La France accuse un retard important dans ce domaine. L'Etat doit donc afficher ses priorités en matière de recherche sur les cellules souches adultes et embryonnaires à travers les appels d'offres de l'Agence nationale de la recherche (A.N.R.).

La presse traite beaucoup plus souvent des cellules souches embryonnaires que des cellules souches adultes mais, comme dans tous les pays, il y a, en France, beaucoup plus d'équipes engagées sur celles-ci que sur celles-là.

- Les publications scientifiques

Les affaires 'Hwang' et 'Lanza' ont attiré l'attention sur les publications scientifiques, qui sont en nombre très important : environ 200 000 publiant 25 millions d'articles. Ces entreprises privées sont engagées dans une très forte concurrence, qui s'est aggravée avec l'apparition de publications électroniques sur Internet. Elles sont parfois tentées d' 'accélérer' le processus de relecture afin de bénéficier d'une publication plus rapide, au risque de ne pas détecter des anomalies.

Ces revues constituent les sources essentielles de la presse généraliste.
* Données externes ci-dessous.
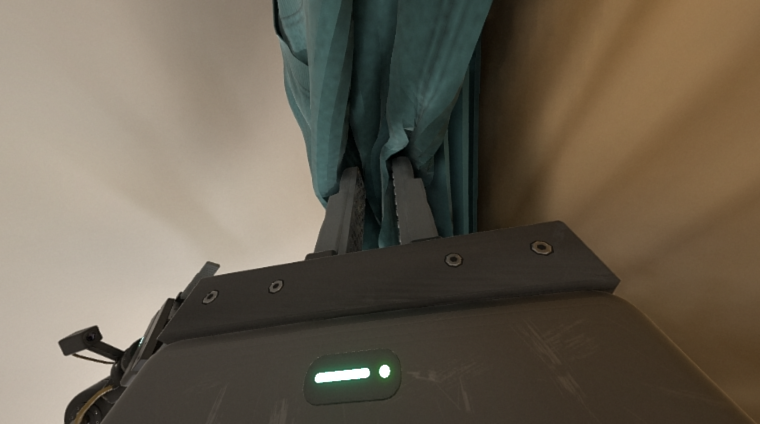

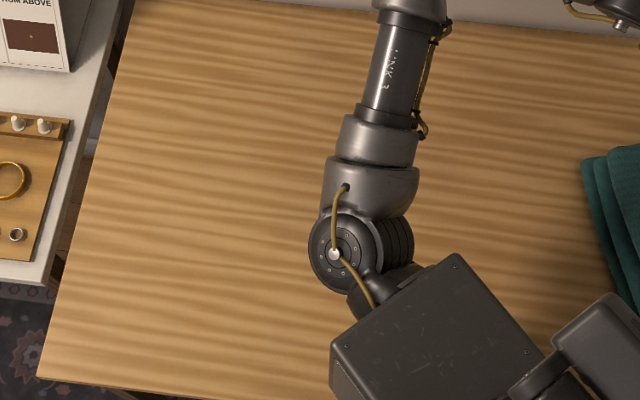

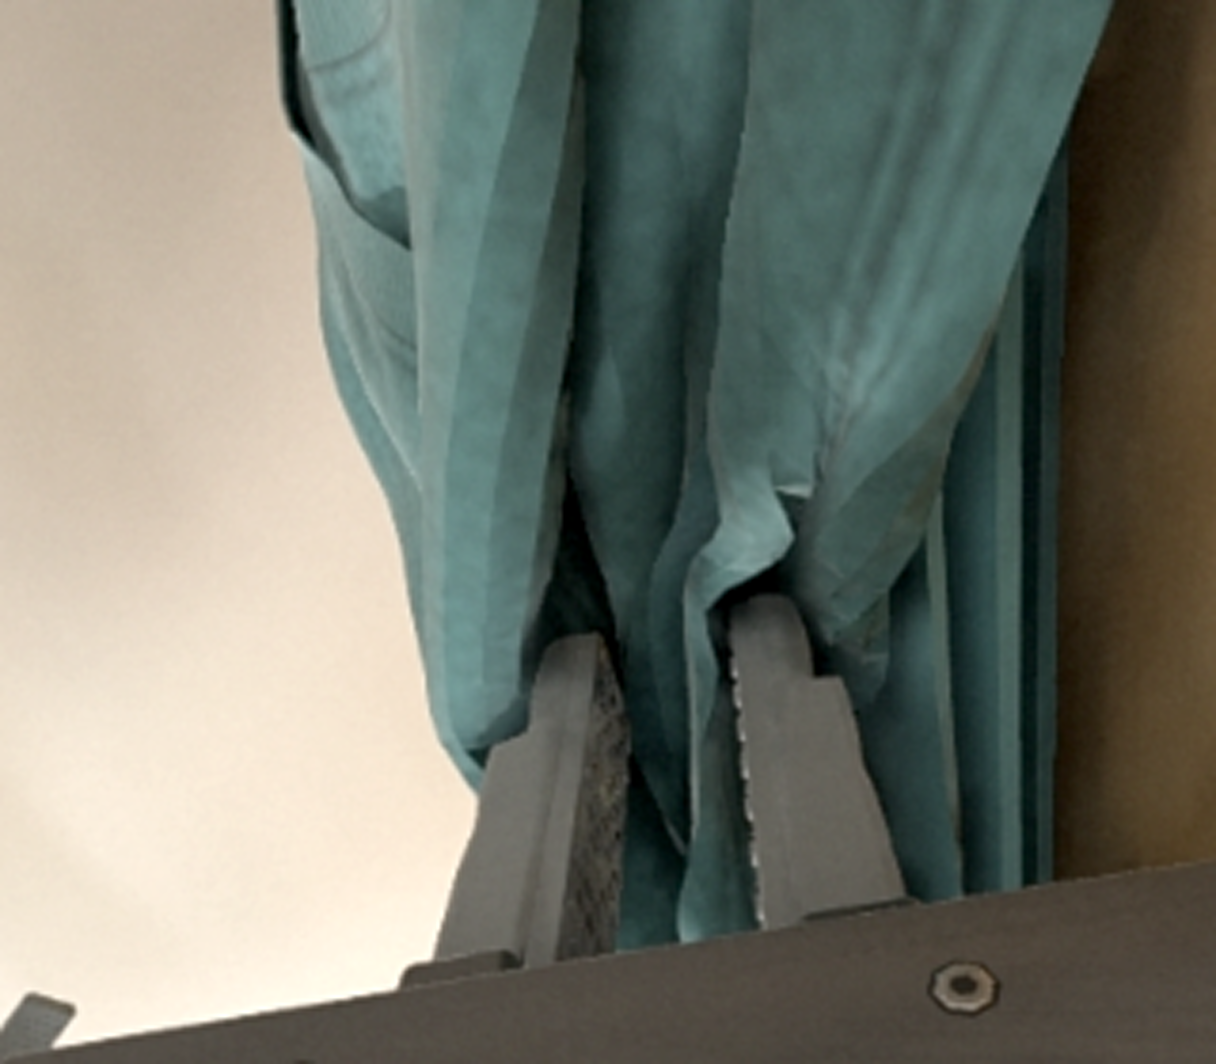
Des publications insuffisamment contrôlées entraînent ainsi la propagation d'erreurs. Cela a été le cas dans ces deux affaires.
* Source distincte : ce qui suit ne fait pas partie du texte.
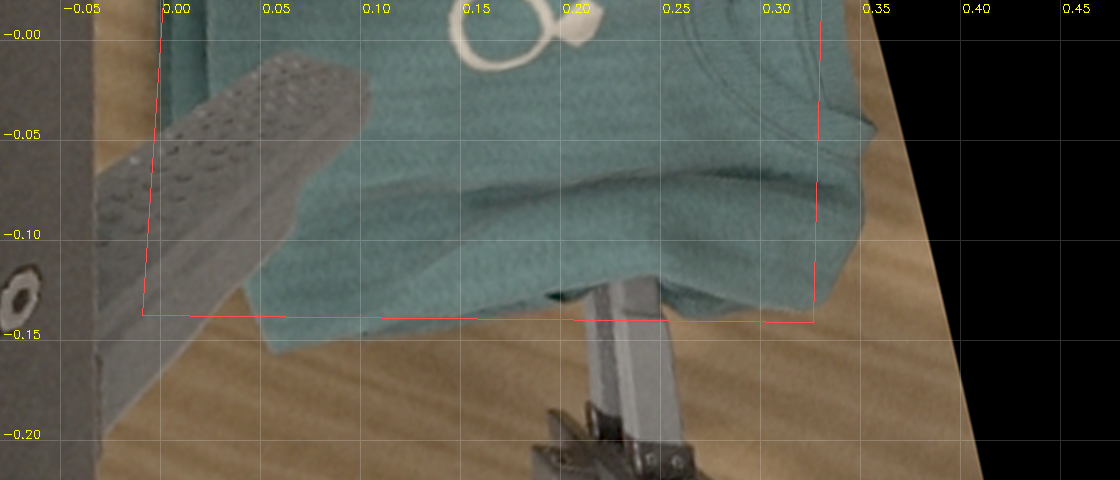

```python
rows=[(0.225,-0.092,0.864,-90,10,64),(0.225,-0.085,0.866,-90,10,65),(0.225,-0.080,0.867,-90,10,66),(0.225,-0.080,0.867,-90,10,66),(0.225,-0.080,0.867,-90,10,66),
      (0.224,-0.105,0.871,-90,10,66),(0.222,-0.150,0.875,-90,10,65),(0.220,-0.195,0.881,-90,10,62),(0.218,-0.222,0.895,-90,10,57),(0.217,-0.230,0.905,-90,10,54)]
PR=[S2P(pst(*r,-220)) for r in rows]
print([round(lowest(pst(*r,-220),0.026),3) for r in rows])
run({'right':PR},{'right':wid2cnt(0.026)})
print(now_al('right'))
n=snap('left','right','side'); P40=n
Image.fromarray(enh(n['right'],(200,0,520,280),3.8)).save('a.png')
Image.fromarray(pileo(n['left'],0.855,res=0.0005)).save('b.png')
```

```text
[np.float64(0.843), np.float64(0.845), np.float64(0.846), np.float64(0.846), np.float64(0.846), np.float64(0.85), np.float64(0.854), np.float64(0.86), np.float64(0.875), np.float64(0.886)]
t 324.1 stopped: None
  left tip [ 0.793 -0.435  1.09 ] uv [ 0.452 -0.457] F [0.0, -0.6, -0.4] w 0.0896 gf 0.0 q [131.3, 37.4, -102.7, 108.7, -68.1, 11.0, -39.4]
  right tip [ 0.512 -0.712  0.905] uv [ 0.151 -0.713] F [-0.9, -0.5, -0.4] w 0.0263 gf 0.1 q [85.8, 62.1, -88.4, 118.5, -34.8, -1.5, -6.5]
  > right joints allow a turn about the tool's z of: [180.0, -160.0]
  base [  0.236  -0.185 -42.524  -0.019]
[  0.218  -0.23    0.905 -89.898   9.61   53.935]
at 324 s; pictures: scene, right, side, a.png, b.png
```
Le rapporteur a émis la suggestion que chaque auteur, en cas de copublication d'un article, indique sa part réelle dans le travail publié.

Au niveau des politiques publiques, il a recommandé que tout chercheur convaincu de fraude scientifique soit définitivement exclu du bénéfice de subventions publiques, nationales ou européennes.

- La brevetabilité et la marchandisation du vivant

Les brevets facilitent l'innovation et la diffusion de la connaissance. Il a rappelé qu'il s'était déjà opposé au fait de breveter le gène et son application, ce qui revient à breveter la connaissance, et qu'il était partisan de n'autoriser que les brevets d'application.

Les mêmes difficultés se retrouvent avec les cellules souches où les brevets de l'Université du Wisconsin dominent tout ce domaine. L'Office européen des brevets (O.E.B.) ne délivre pas de brevet sur les lignées de cellules souches embryonnaires, sa grande chambre de recours étant actuellement saisie de cette affaire.

Après avoir évoqué le caractère confus de l'avis du Comité consultatif national d'éthique (C.C.N.E.) sur 'La commercialisation des cellules souches et autres lignées cellulaires', il a recommandé qu'on ne puisse pas breveter les cellules souches, éléments du corps humain, mais uniquement les produits d'application.

- Les défis sociaux et économiques

Avant d'y être contraint par l'avancée de la science, il faut réfléchir aux défis sociaux et notamment :

- qui seront les bénéficiaires éventuels de ce type de médecine ?

- quelles seront les modalités de financement d'un traitement par thérapie cellulaire ?

- les éventuelles futures thérapies cellulaires, traitements strictement individualisés, ne risquent-elles pas d'entraîner une logique d'assurance individuelle ?

Economiquement, la génomique avait permis aux start up de drainer des sommes considérables. Les cellules souches ne sont financées que par les fonds publics et les associations de malades. Il est compréhensible que celles-ci recherchent des résultats immédiats, mais cela ne doit pas entraîner des relations ambiguës avec les pouvoirs publics."